Kojo’s bizarre trail of shady deals has gotten tongues wagging. Four years ago, the contract for the $75million airport in Harare, capital of Zimbabwe, involved a nephew of its president, Robert Mugabe, the son of a former Saudi oil minister and the son of the UN chief!
After diplomatic pratfalls in Iraq, with everyone insisting that the UN must now step in, Bush and his cohorts are desperate for a whistle-blower, someone who can squeal on the UN and discredit it.
And guess who is their choice? A Pakistani ex-foreign office type, for long with the UN in New York.
Serenading Shaukat Fareed, New York Times columnist, William Safire, ended his March 29 column with: “All of us need an embittered whistle-blower. If an ex-UN type named Shaukat Fareed reads this — call me.”
Safire is baying under the wrong tree. Shaukat Fareed is not an ‘ex-UN’.
“I am unhappy that Safire got all the facts wrong,” Shaukat tells me without a hint of malice in him. Ouch, but didn’t that hurt?
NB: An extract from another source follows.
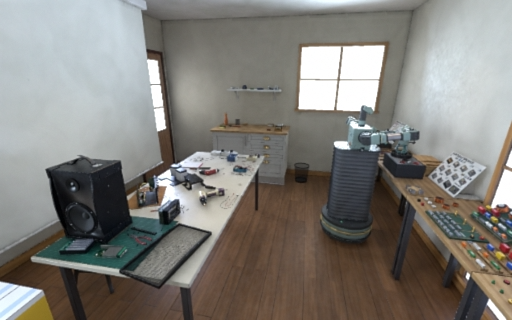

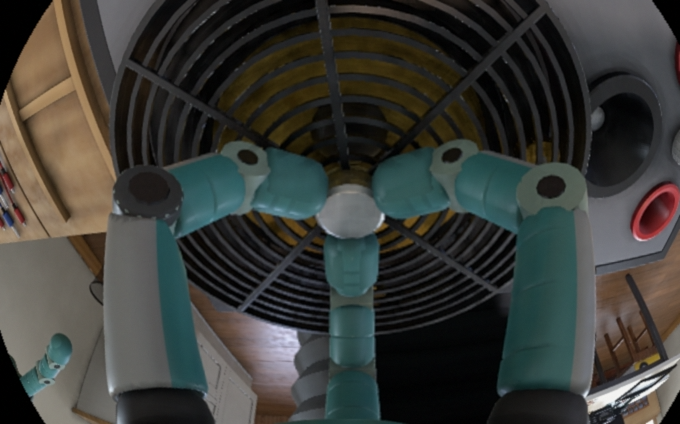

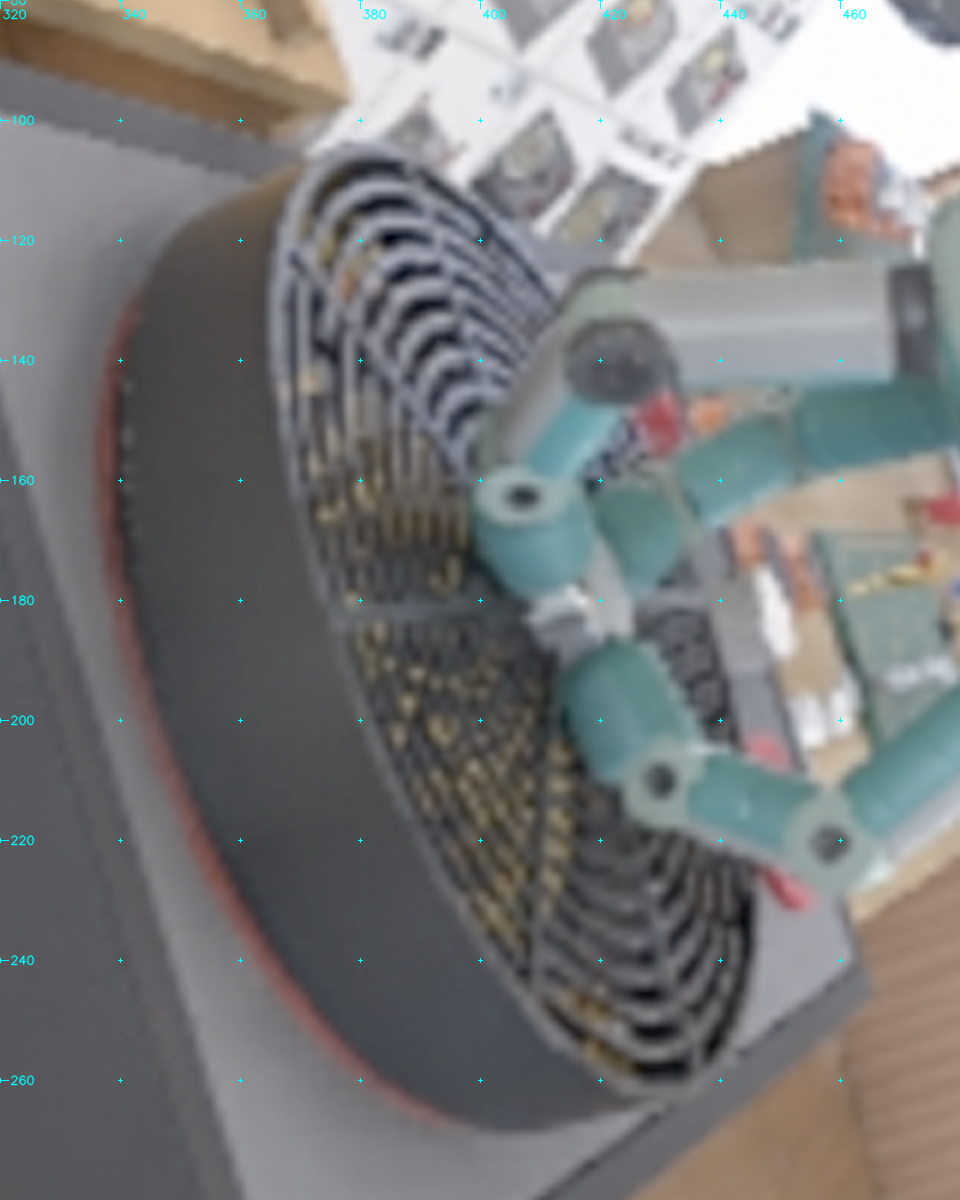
Shouldn’t Shaukat take Safire to the cleaners for slandering him? His response carried in the NYT letters’ column, six days too late, was as tepid as his response over the phone to me.
How did Safire pick Shaukat’s name from the 15,000 UN employees? Is there something that one is missing here?
“Well, I am the person who originally put the Oil-for-Food structure together. Later, it was taken away from me and given to Sevan.”
Shaukat’s sentence looks more like a lover’s quarrel where the typical kiss-and-tell didn’t happen, setting off a piqued Safire to label him as the ‘whistle-blower’? “That’s so naive,” Shaukat snaps back at me.
Pulling rank, the opinionated William Safire will not say sorry each time he’s horribly wrong or making false assertions (frequently). And his “Newspaper of Record” will not tell Safire to correct them either.
“An opinion may be wrong-headed,” Safire fired back at Daniel Okrent, the NYT Public Editor, “but it is never wrong. A belief or a conviction, no matter how illogical, crackbrained or infuriating, is an idea subject to vigorous dispute but is not an assertion subject to editorial or legal correction.” No wonder Shaukat Fareed wants the Safire story to be put to bed. A wise move, don’t you think?